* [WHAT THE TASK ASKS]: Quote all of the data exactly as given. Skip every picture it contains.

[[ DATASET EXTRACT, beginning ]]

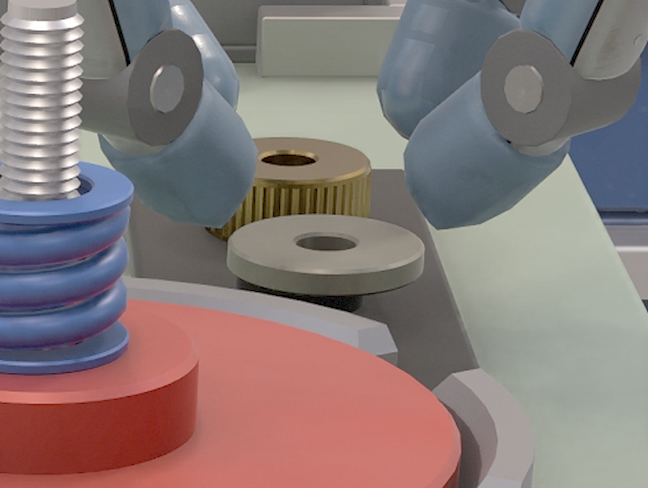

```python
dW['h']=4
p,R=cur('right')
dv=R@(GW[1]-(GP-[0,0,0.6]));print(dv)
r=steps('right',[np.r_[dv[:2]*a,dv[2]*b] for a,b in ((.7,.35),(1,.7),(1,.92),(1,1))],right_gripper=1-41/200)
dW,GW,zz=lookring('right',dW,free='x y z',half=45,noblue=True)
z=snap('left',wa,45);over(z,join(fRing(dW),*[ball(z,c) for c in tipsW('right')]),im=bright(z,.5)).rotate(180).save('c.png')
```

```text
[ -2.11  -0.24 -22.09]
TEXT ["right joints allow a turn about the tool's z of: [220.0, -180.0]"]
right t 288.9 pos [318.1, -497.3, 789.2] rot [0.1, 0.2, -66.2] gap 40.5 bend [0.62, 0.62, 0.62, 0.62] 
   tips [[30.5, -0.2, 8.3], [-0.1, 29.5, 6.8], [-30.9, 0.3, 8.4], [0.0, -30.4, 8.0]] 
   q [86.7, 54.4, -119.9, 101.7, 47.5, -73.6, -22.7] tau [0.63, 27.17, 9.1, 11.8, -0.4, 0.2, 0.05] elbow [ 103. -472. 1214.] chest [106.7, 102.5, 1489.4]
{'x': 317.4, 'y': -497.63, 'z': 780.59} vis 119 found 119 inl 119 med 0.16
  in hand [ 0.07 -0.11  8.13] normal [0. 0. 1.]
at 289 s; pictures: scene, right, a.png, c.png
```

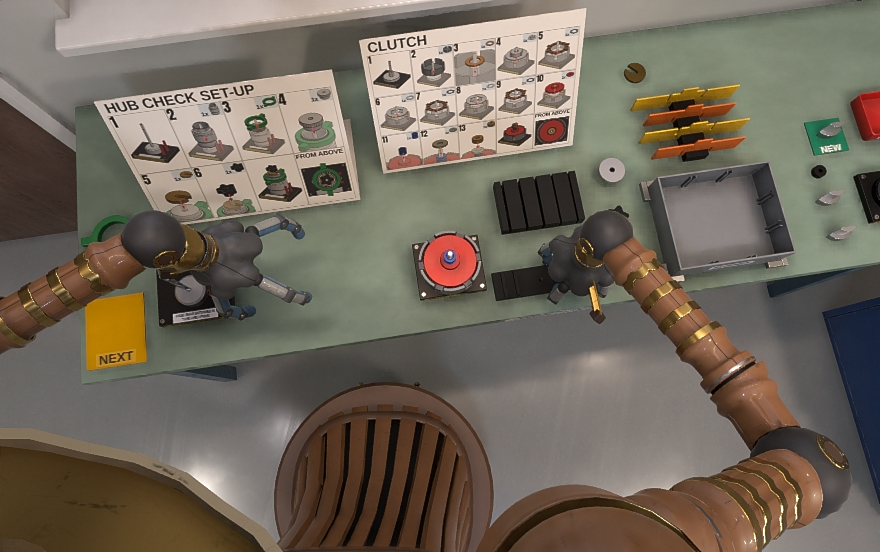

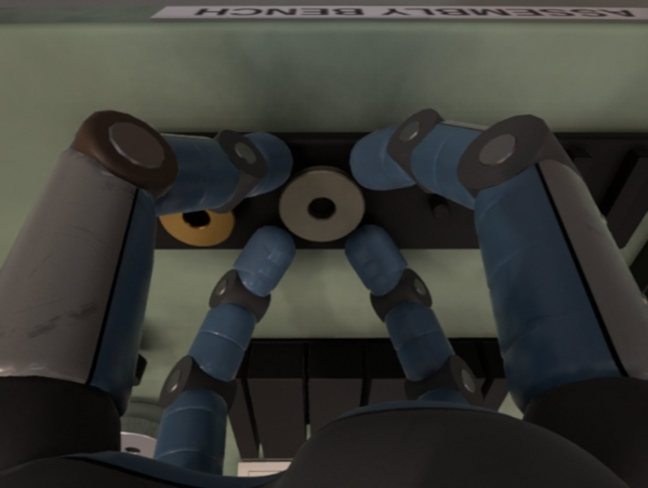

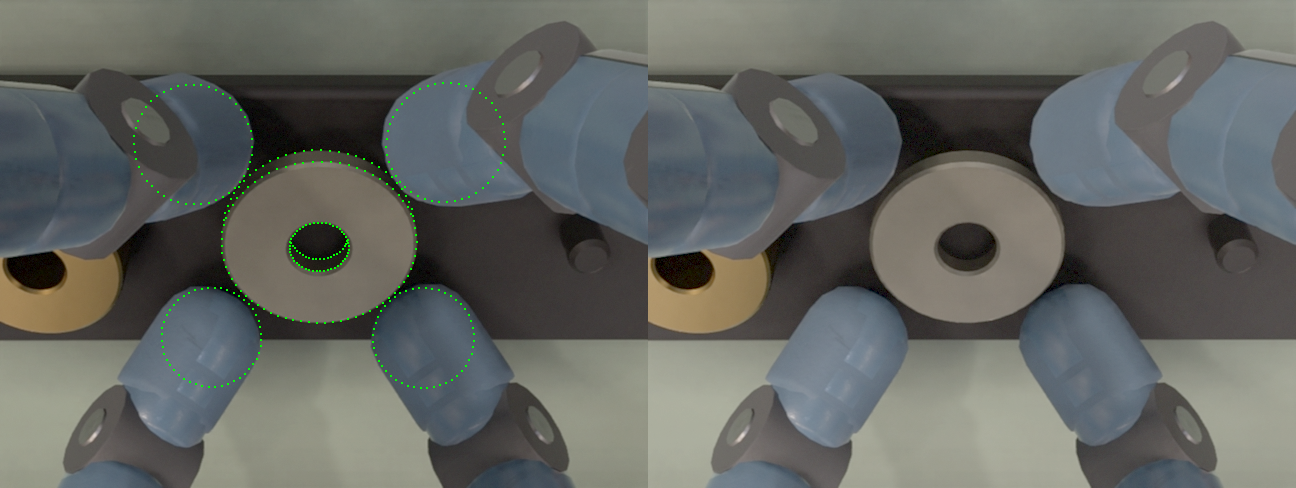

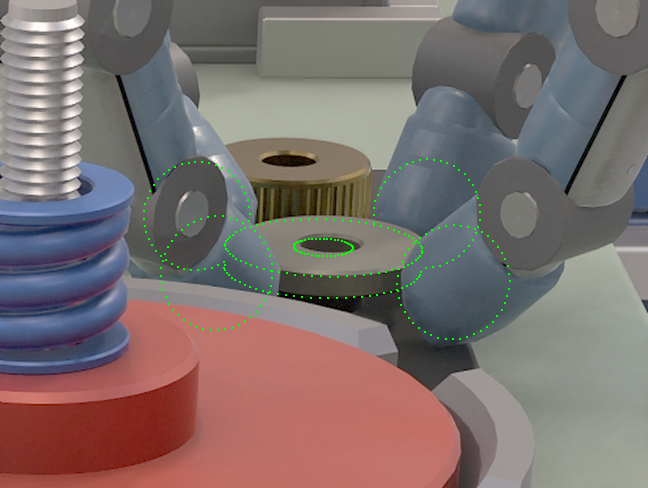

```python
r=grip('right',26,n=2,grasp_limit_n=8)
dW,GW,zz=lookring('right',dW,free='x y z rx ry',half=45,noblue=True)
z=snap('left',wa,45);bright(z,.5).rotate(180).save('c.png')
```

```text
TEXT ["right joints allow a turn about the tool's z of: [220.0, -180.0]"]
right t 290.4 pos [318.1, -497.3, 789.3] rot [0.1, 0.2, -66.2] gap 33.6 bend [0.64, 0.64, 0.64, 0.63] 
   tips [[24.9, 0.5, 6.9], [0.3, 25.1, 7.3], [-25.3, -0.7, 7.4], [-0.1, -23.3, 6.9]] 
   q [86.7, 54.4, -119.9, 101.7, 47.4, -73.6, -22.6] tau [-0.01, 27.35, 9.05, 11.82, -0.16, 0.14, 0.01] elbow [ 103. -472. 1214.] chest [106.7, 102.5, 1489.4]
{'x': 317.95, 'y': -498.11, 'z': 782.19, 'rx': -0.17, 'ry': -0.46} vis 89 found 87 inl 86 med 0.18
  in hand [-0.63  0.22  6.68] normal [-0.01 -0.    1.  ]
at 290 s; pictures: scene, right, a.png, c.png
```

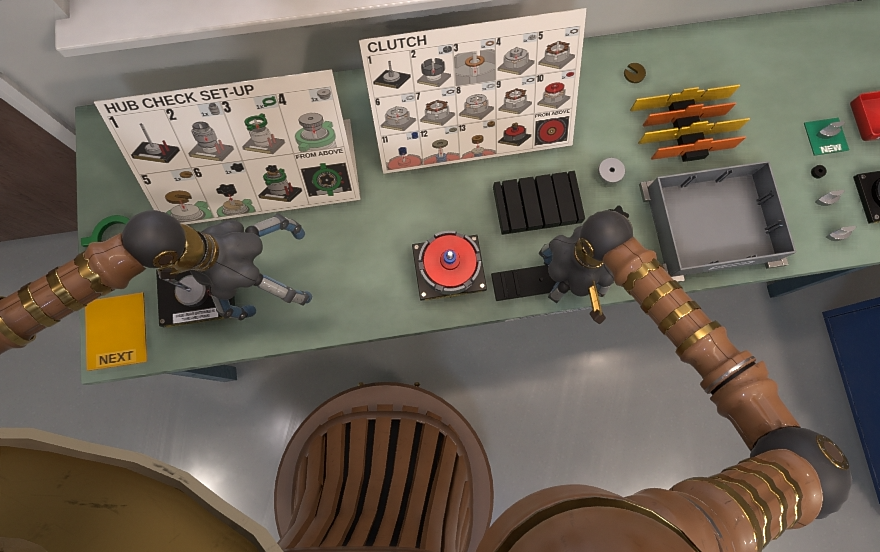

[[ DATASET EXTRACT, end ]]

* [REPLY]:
```python
dW['h']=4
p,R=cur('right')
dv=R@(GW[1]-(GP-[0,0,0.6]));print(dv)
r=steps('right',[np.r_[dv[:2]*a,dv[2]*b] for a,b in ((.7,.35),(1,.7),(1,.92),(1,1))],right_gripper=1-41/200)
dW,GW,zz=lookring('right',dW,free='x y z',half=45,noblue=True)
z=snap('left',wa,45);over(z,join(fRing(dW),*[ball(z,c) for c in tipsW('right')]),im=bright(z,.5)).rotate(180).save('c.png')
```

```text
[ -2.11  -0.24 -22.09]
TEXT ["right joints allow a turn about the tool's z of: [220.0, -180.0]"]
right t 288.9 pos [318.1, -497.3, 789.2] rot [0.1, 0.2, -66.2] gap 40.5 bend [0.62, 0.62, 0.62, 0.62] 
   tips [[30.5, -0.2, 8.3], [-0.1, 29.5, 6.8], [-30.9, 0.3, 8.4], [0.0, -30.4, 8.0]] 
   q [86.7, 54.4, -119.9, 101.7, 47.5, -73.6, -22.7] tau [0.63, 27.17, 9.1, 11.8, -0.4, 0.2, 0.05] elbow [ 103. -472. 1214.] chest [106.7, 102.5, 1489.4]
{'x': 317.4, 'y': -497.63, 'z': 780.59} vis 119 found 119 inl 119 med 0.16
  in hand [ 0.07 -0.11  8.13] normal [0. 0. 1.]
at 289 s; pictures: scene, right, a.png, c.png
```





```python
r=grip('right',26,n=2,grasp_limit_n=8)
dW,GW,zz=lookring('right',dW,free='x y z rx ry',half=45,noblue=True)
z=snap('left',wa,45);bright(z,.5).rotate(180).save('c.png')
```

```text
TEXT ["right joints allow a turn about the tool's z of: [220.0, -180.0]"]
right t 290.4 pos [318.1, -497.3, 789.3] rot [0.1, 0.2, -66.2] gap 33.6 bend [0.64, 0.64, 0.64, 0.63] 
   tips [[24.9, 0.5, 6.9], [0.3, 25.1, 7.3], [-25.3, -0.7, 7.4], [-0.1, -23.3, 6.9]] 
   q [86.7, 54.4, -119.9, 101.7, 47.4, -73.6, -22.6] tau [-0.01, 27.35, 9.05, 11.82, -0.16, 0.14, 0.01] elbow [ 103. -472. 1214.] chest [106.7, 102.5, 1489.4]
{'x': 317.95, 'y': -498.11, 'z': 782.19, 'rx': -0.17, 'ry': -0.46} vis 89 found 87 inl 86 med 0.18
  in hand [-0.63  0.22  6.68] normal [-0.01 -0.    1.  ]
at 290 s; pictures: scene, right, a.png, c.png
```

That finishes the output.